The drawings are not in chronological order, but according to the different houses I visited. The initial drawings are on the left side, the sketches I made in my diary to later create the final drawing.
One day, while portraying one of the patients in KALI GHAT, the house of the dying, he passed away as I was drawing his mouth. It was a heartbreaking moment I doubt I will ever forget. I got used to sketching those skeletal bodies. I learned a fair amount of anatomy, since the bones were exposed and the veins stood out clearly.
Another day, while I was shaving, I noticed that the bones of my face were as prominent as theirs and I could see the veins on my forehead throbbing. I was alarmed. I took my shirt off and saw that my ribs were shockingly visible. I took a piece of paper and a pencil and drew this self-portrait. I had been travelling for six months, I had left weighing 85 kilos, and now only 60… I had finally gotten rid of the excess weight the Western society stuffs you up with!
The day I visited PREM NIVAS, the lepers’ shelter, 15 kilometres from Calcutta, I met Yoko, a Japanese girl who also wrote and drew in a diary.

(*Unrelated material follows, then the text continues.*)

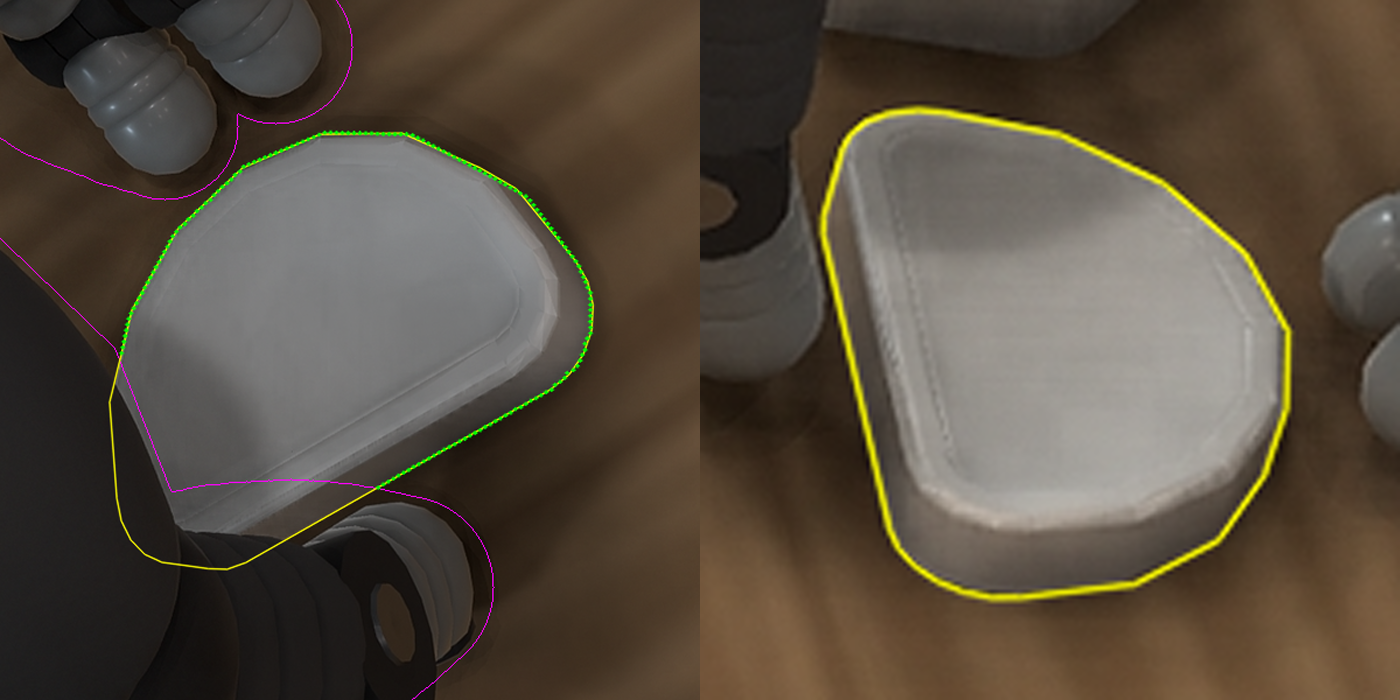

I was fascinated by the meticulousness and preciseness of her trace, especially considering that at age 32 she was drawing for the first time. Our love for travelling and drawing led us to the inevitable: we fell in love. Her drawings are also included in the book, although she only worked in DAYA DAN, with the children.

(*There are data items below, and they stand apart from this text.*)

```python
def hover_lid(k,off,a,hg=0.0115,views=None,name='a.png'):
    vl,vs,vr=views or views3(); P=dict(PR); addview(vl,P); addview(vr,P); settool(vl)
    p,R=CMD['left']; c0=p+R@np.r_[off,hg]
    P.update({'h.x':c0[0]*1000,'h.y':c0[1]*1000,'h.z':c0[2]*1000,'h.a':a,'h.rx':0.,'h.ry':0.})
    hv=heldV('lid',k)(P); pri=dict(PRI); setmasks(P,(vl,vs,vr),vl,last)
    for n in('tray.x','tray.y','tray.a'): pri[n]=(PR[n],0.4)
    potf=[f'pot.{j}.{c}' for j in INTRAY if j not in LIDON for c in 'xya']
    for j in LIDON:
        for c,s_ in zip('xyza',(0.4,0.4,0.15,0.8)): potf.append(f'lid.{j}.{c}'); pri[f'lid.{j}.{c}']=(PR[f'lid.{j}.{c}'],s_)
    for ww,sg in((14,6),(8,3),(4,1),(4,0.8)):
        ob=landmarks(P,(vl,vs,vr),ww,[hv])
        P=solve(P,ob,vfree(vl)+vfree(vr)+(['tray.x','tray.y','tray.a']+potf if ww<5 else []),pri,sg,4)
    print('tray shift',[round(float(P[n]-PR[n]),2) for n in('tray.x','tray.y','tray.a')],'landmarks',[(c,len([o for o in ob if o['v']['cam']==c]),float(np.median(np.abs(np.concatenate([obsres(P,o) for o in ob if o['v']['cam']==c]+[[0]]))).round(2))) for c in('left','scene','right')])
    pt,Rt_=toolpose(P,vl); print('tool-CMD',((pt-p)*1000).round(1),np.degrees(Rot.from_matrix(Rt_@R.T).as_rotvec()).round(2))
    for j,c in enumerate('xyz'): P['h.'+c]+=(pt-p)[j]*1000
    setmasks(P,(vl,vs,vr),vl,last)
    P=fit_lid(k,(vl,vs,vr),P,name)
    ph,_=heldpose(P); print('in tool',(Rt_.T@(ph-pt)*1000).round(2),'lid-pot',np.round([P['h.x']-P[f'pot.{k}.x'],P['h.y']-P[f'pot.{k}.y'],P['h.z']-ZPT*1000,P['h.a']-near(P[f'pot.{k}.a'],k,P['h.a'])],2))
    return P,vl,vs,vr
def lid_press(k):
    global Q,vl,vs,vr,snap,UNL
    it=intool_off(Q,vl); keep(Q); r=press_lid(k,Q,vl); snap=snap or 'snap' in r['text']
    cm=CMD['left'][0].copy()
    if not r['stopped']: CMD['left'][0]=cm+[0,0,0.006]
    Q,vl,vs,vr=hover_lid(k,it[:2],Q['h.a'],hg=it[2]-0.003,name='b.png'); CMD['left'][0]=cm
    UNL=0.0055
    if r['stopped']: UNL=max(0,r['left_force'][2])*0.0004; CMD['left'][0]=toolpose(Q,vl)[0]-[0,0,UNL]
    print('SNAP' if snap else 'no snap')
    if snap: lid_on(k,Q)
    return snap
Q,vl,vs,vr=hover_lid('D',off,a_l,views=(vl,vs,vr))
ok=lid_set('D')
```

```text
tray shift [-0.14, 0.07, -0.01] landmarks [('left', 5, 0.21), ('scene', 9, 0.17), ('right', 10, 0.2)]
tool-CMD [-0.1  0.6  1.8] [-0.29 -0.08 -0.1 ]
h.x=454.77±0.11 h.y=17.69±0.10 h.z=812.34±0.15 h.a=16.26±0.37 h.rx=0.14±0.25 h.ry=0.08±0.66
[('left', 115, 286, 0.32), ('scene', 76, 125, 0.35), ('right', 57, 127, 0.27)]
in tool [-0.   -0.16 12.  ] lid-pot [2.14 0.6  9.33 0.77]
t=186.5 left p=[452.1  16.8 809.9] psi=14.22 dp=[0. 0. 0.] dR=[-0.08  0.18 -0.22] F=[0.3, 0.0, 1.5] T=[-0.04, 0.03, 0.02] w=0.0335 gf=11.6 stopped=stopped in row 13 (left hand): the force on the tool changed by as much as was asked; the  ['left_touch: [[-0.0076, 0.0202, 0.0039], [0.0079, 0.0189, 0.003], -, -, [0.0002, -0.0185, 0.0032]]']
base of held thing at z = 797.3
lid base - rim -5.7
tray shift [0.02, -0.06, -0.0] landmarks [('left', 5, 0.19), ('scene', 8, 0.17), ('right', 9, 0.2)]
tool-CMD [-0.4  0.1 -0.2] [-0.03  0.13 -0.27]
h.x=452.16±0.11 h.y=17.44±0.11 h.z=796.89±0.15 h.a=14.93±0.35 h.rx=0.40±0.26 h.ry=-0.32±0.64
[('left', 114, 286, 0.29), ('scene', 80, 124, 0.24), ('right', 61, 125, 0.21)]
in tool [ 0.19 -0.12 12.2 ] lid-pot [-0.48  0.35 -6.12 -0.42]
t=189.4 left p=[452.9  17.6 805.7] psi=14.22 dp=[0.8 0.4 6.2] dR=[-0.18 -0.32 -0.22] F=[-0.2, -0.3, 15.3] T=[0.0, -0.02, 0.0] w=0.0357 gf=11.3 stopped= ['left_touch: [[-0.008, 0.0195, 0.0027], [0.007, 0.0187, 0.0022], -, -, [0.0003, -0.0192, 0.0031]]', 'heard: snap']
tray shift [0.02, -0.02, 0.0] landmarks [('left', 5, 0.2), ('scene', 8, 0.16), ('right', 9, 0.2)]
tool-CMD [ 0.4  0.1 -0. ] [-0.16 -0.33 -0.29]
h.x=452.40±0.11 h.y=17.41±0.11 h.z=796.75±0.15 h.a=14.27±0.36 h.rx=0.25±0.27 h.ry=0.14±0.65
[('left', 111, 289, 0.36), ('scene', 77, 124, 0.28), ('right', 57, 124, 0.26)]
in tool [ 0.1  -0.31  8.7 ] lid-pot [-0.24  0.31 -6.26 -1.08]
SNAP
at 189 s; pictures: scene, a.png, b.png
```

This book intends to be an homage to all of Mother Theresa’s patients who, with nobility and dignity, not resignation, teach and give you much more than you could ever give back. Also, to all the sisters I met and who devote their lives to this cause. To the volunteers who pour their heart into the work, to Marlies (from Navarra), to Julian (from Burgos), who is already hooked on Calcutta, to the travellers Carmen and Eduardo, to the mystic Oriol, to the incredible Lorraine from Australia, to Alex and the unforgettable conversations we shared…
And of course, to Yoko, the sweet Japanese girl… Because it is not every day one finds love in a leper house in Calcutta.